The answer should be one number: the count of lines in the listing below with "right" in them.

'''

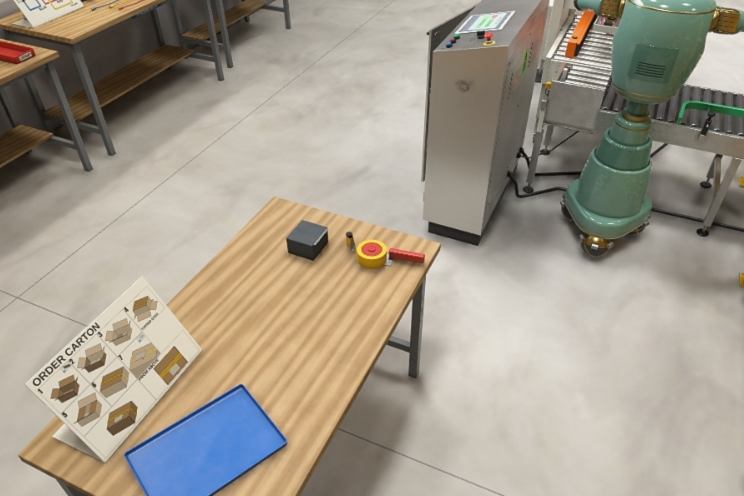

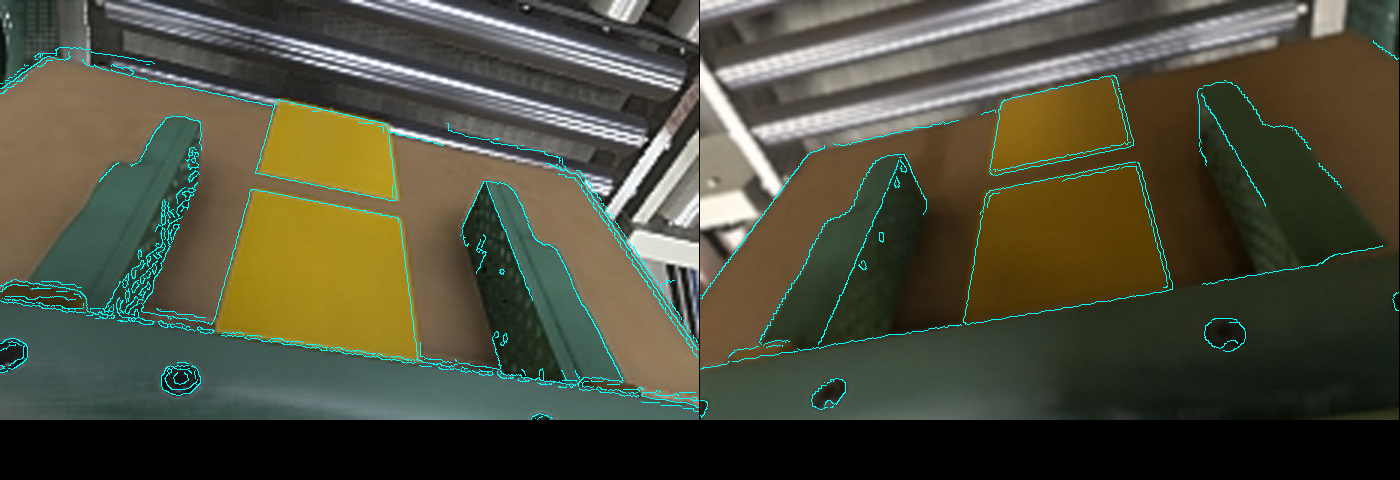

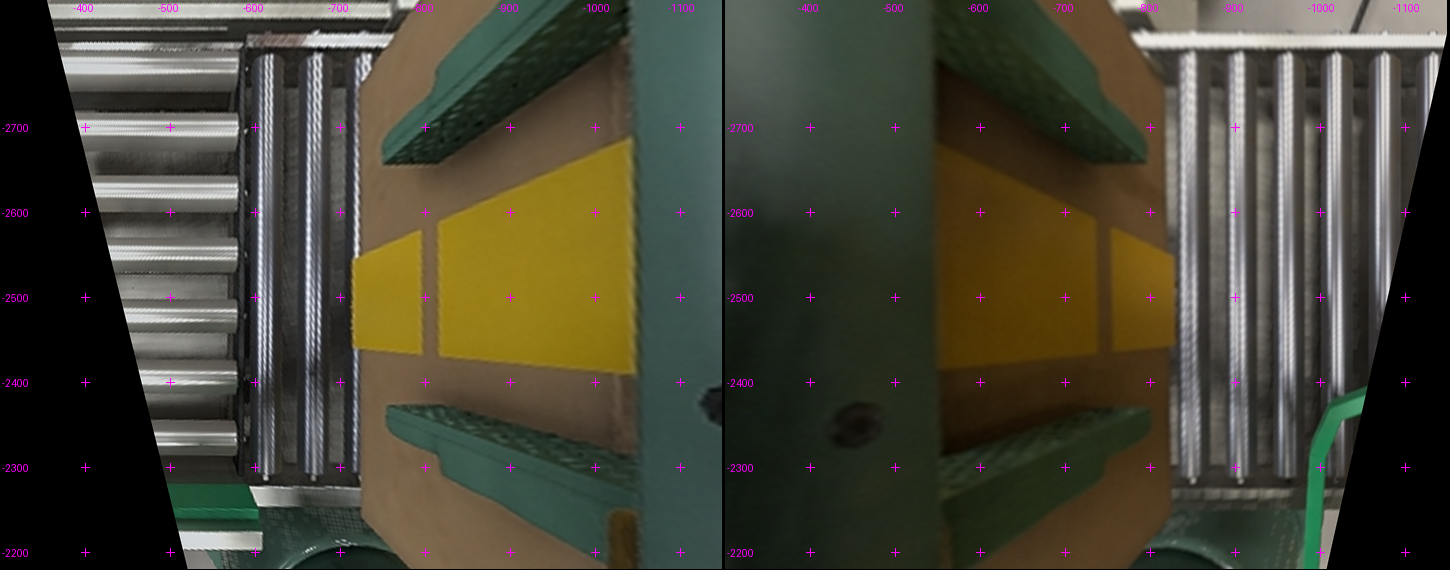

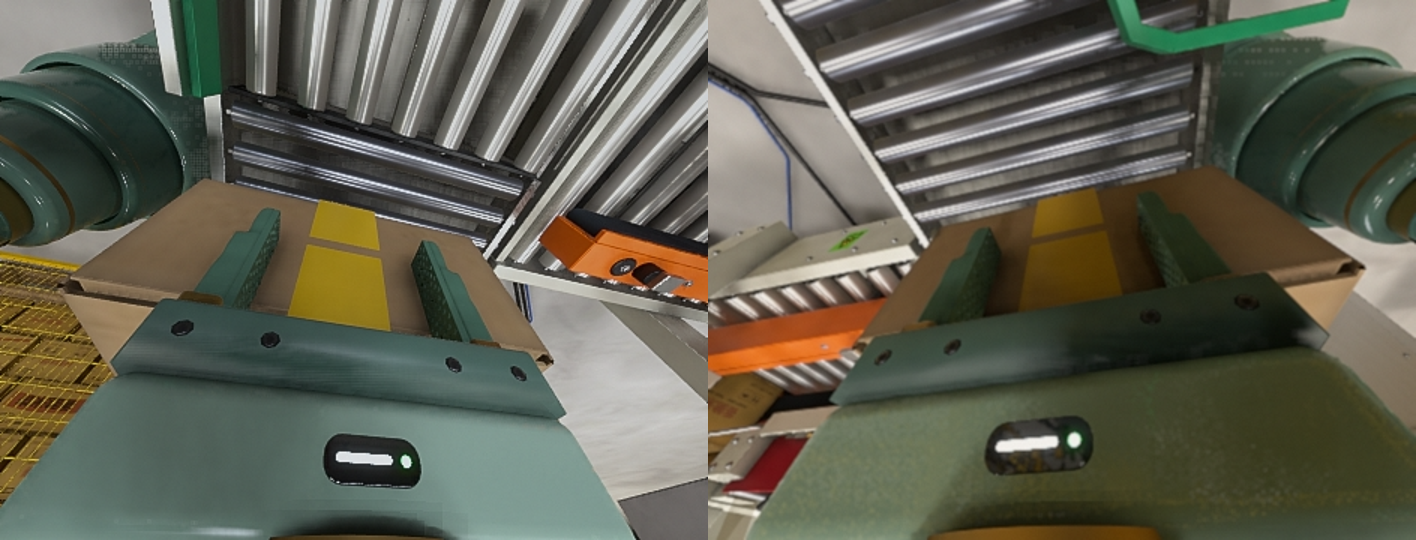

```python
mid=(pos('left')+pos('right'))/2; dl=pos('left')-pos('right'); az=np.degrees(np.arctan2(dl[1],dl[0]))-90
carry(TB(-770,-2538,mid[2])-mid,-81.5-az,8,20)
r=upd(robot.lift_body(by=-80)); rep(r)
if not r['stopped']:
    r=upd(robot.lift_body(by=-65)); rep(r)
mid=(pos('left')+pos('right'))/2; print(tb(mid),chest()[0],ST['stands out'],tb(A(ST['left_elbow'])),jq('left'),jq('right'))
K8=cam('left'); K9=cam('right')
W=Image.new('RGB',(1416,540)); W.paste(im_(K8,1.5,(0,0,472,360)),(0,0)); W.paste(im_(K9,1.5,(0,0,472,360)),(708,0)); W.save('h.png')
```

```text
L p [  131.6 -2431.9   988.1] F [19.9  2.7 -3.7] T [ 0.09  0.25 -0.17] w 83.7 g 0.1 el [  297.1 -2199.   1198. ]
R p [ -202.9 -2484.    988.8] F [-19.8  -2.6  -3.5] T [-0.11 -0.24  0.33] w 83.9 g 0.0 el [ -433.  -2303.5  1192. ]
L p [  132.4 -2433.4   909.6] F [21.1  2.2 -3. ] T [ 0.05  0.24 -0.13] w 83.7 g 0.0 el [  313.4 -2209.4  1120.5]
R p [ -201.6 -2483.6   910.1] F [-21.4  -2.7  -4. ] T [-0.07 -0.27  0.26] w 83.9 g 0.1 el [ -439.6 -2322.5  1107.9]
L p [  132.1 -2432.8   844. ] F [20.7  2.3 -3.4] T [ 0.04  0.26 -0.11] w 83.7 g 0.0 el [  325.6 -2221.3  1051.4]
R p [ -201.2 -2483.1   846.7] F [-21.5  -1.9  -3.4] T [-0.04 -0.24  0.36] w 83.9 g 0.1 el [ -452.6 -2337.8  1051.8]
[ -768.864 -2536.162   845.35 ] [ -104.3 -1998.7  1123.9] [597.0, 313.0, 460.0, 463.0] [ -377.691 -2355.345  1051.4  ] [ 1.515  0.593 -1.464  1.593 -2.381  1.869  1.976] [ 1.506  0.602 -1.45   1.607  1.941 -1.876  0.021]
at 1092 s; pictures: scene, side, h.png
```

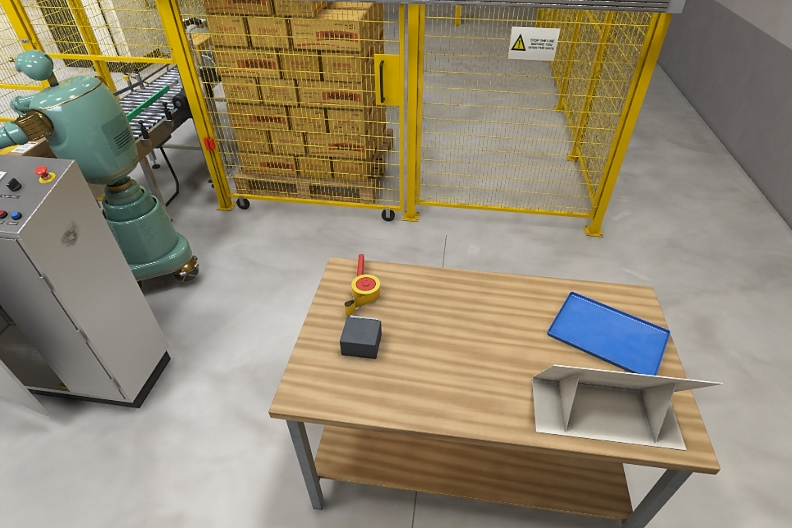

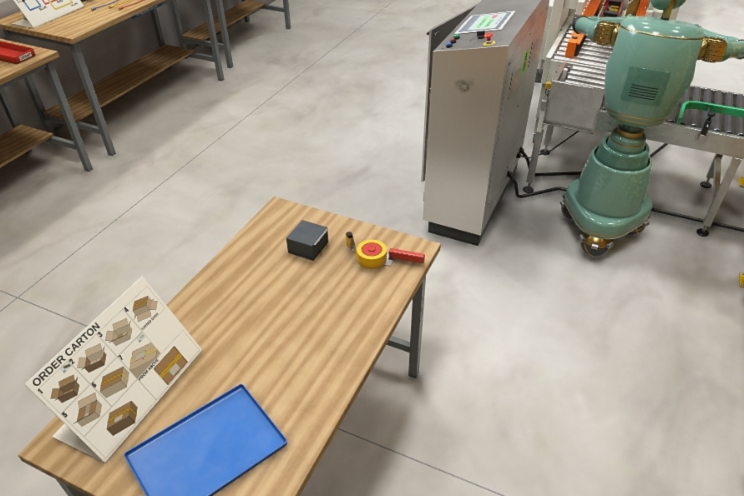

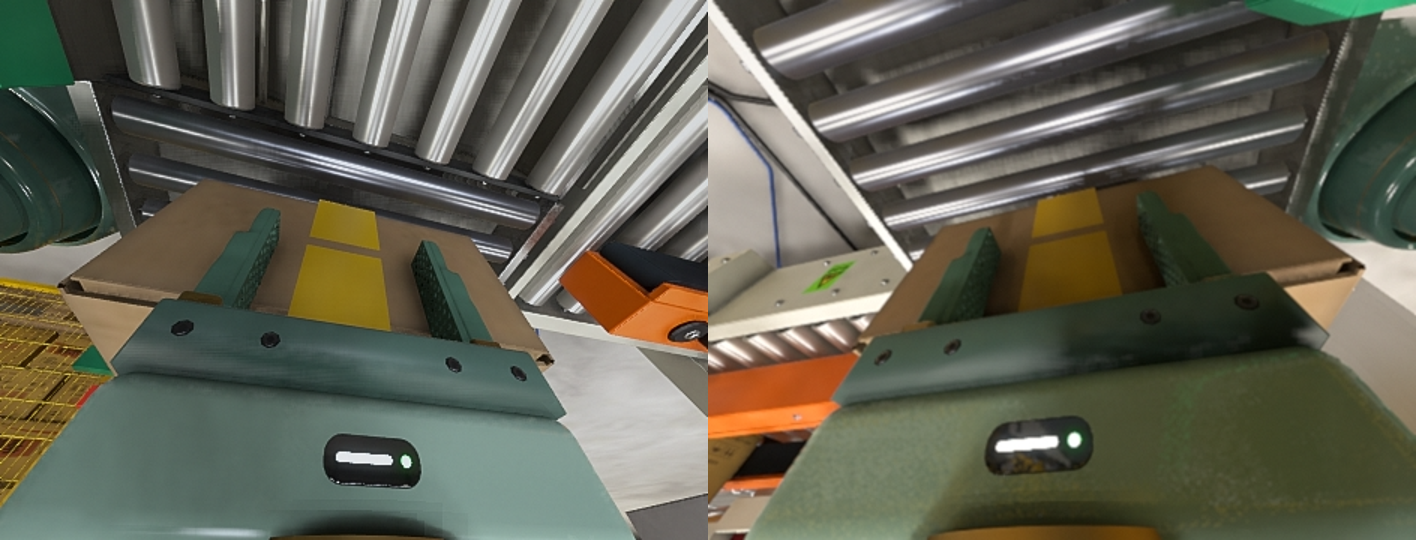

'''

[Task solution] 3